On New Years Eve I smoked a whole pack of cigs, when I do that I always feel bad about it the next day, so I made my self a promise (not a resolution) that by next year I would be a "non smoker" So far so good, but at thet ime I knew of events that were approaching where the temptation would simply be to great. For intance, that Thursday night. Katie, Tony, a bunch of people they work with, and myself went to the Bird Night Club for $1 drinks and UV shots. Yummy. So I decided that since I was trying to quit yet the tempation would be too great that would simply drink, and thus smoke less that night; I only brought in a half pack of smokes. It turns out that was all I needed, but what was I to do with the rest of the pack that I had? Well it turns out that the next night I was invited to a party in North Minneapolis and orginially I was not going to go, but I decided it would be good to get out of the house. While at the party I only had like three smokes and then I had two on the way home! Unfortunatly I thus had smokes left on Saturday.

Saturday I picked up a bar close shift at work, which was very nice cause you have the chance to make much more money. The other girl who was closing with me had tickets to the Playoff game the next day so she needed to leave at like 6:00am. This gave me the chance to be the complete last server on the clock. I am so glad I picked this shift up and stayed because I walked out the door that night with $250!! After the shift was over I sat down with the manager and the two bartenders and we all had some beer, num num! I went home after my four short beers, and layed down in my bed suddenly feeling incredibly intoxicated, so much so that I had to go and puke it all up. I guess I didn't eat enough on Saturday.

Sunday I spent at home vegging out. Sometime in the afternoon I got a call from my Dad who said he just got off the phone with my sister. Apparently her apartment started on fire and everything is gone. Right now she is staying in a hotel before she can get a new apartment. Good thing my parents made her get renters insurance. This may sound stupid, but when my Mom was younger she lived in an Apartment that had a fire in her garage and she lost her convertable, when my Mom and I moved out our apartment building caught fire, when my Mom moved to AZ an apartment near hers caught on fire, and now my sisters apartment has caught fire. I can't help but wonder if the universe is trying to send my family a message of some sort, or if we simply have bad luck with apartments.

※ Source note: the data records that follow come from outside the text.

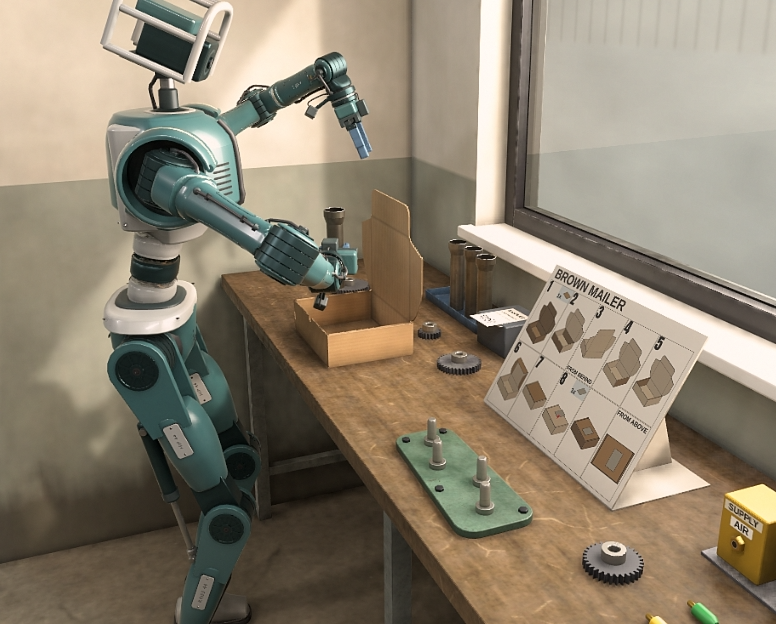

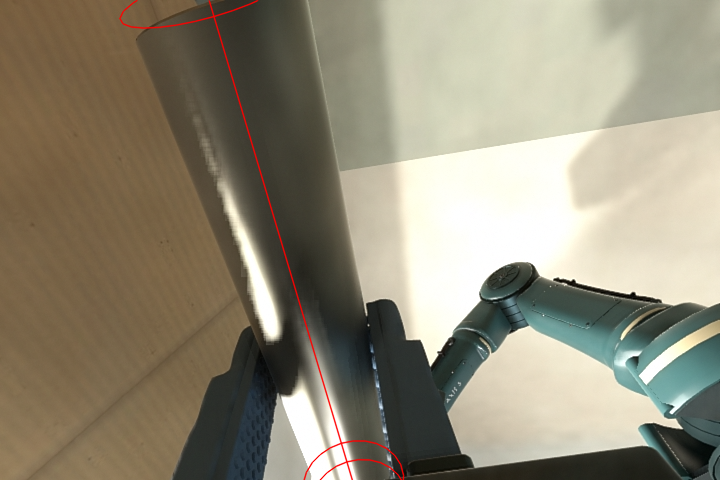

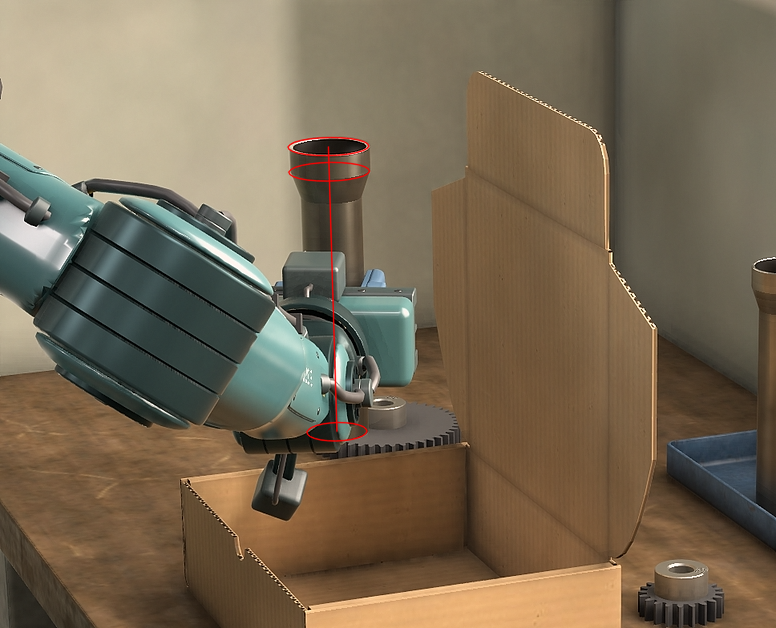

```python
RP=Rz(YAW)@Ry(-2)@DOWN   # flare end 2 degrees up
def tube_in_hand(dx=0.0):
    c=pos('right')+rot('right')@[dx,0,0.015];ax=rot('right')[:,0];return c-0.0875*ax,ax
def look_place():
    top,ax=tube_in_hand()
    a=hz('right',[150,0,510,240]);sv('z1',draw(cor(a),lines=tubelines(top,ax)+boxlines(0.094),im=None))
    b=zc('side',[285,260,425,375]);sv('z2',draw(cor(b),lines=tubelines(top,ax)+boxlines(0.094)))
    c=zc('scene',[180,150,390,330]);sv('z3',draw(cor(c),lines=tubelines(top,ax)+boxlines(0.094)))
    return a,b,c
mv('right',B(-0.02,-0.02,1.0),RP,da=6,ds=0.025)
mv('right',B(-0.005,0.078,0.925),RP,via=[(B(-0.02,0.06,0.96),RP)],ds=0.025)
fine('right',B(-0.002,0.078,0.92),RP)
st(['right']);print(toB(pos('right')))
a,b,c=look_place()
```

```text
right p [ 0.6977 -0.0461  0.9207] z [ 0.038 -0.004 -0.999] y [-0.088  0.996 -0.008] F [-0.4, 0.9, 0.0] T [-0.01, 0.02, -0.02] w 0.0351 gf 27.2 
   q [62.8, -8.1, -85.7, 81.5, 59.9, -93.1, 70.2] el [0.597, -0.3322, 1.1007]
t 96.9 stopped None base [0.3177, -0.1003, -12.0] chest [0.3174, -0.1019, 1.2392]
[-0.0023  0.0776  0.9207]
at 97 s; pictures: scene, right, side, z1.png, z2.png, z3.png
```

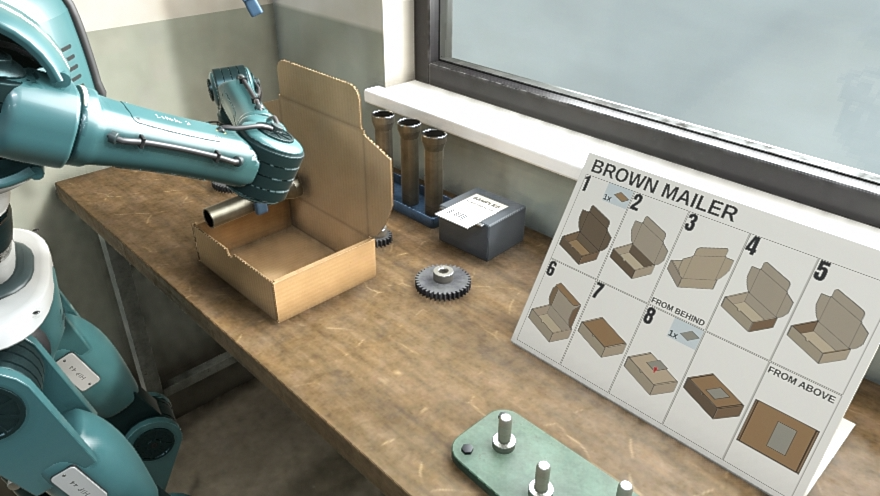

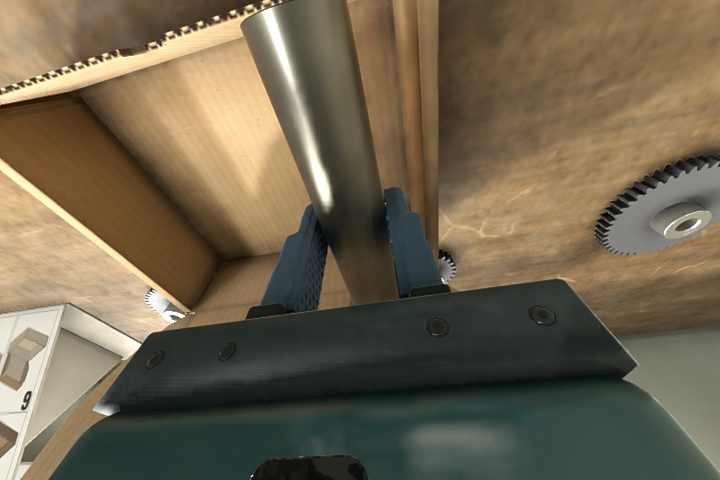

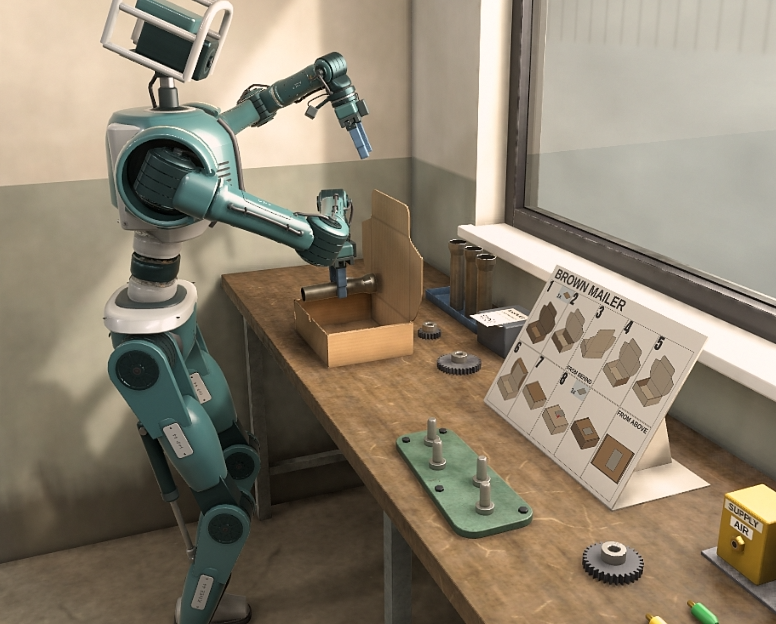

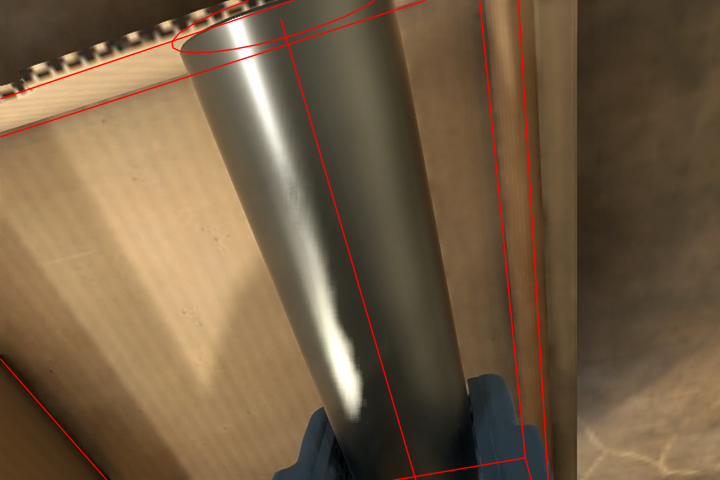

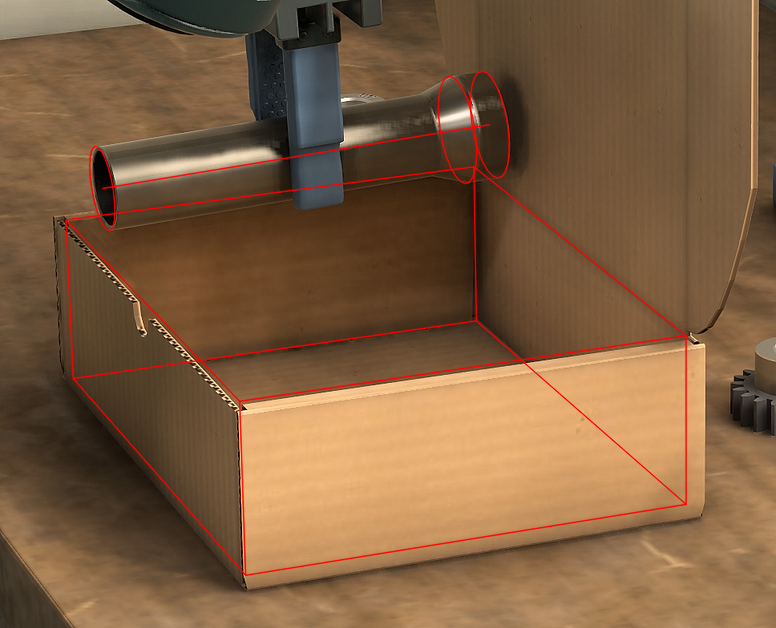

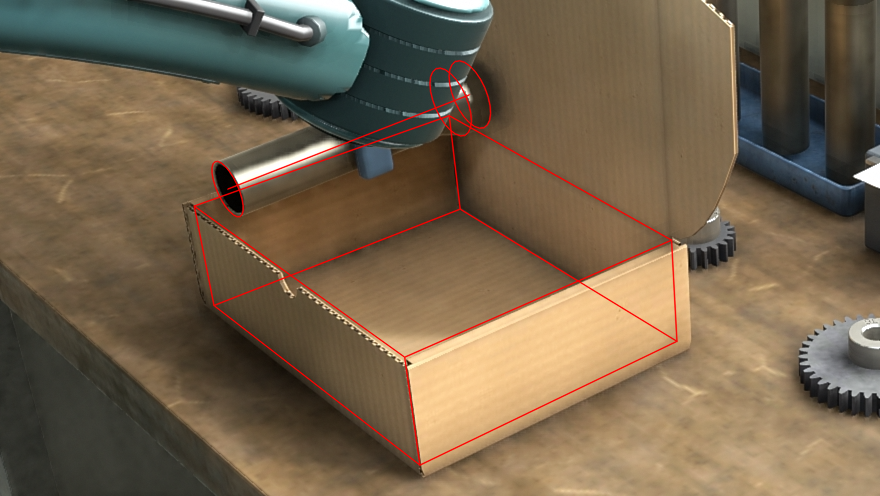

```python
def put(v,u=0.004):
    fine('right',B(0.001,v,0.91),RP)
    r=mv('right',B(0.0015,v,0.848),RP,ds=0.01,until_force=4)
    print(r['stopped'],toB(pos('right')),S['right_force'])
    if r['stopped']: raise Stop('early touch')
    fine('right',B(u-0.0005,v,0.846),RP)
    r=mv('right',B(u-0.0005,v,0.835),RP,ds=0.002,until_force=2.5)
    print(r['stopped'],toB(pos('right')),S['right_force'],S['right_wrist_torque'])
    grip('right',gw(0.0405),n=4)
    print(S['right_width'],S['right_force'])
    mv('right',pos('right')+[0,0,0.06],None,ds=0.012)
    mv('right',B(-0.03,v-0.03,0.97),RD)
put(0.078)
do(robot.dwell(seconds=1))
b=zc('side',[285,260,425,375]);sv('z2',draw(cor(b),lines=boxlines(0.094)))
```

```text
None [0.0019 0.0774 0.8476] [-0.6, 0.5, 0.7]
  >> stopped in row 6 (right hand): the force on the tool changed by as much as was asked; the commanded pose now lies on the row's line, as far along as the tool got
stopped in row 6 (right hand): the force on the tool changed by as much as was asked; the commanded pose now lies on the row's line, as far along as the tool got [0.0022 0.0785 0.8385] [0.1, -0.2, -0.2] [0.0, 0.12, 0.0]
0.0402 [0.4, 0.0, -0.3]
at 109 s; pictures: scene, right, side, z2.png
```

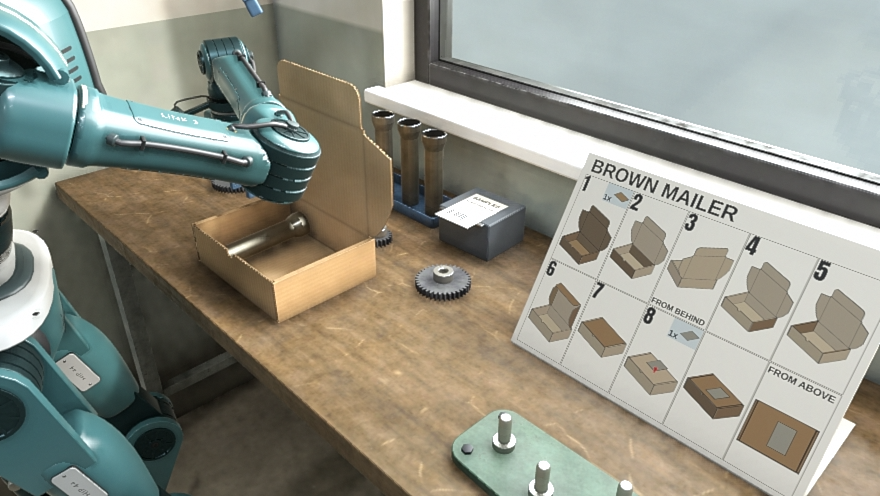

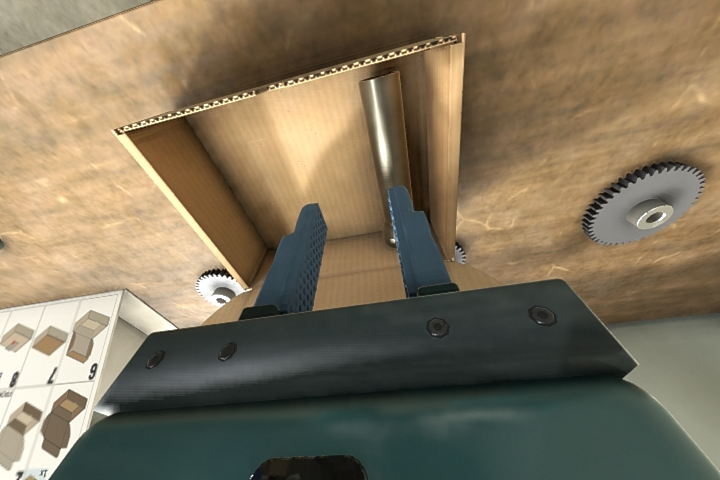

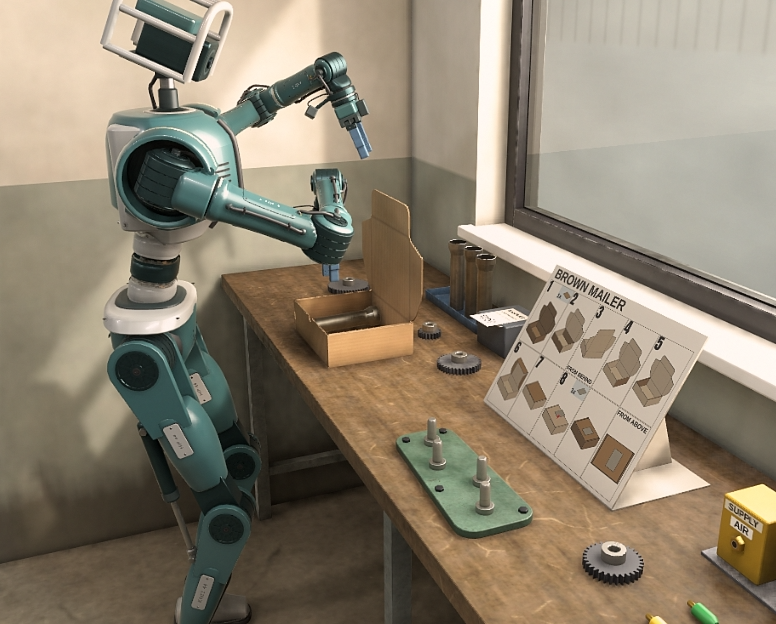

On Monday I was working and I got off somewhat early, which sucked because my Dad had informed me that he was going to have people over for dinner and that they would like their privacy, so I was not to be home and earlier and 11:00 pm. I got work at 7:00. So I called my friend Jenny and she met me at Bonfire for dinner and some wine. After she left I still had time so I stayed and continued to drink. As a total at Bonfire that night I drank half a bottle of wine, three 24 oz beers, a washington apple shot, and a gray goose dirty martini. Then we were told it was last call, so we finished there and headed over to another bar so we could make last call over there and get 2 for 1's. Needless to say I needed to be driven home, and I don't believe I fully recovered until 5:00pm the next day; 22 hours after I had started to drink.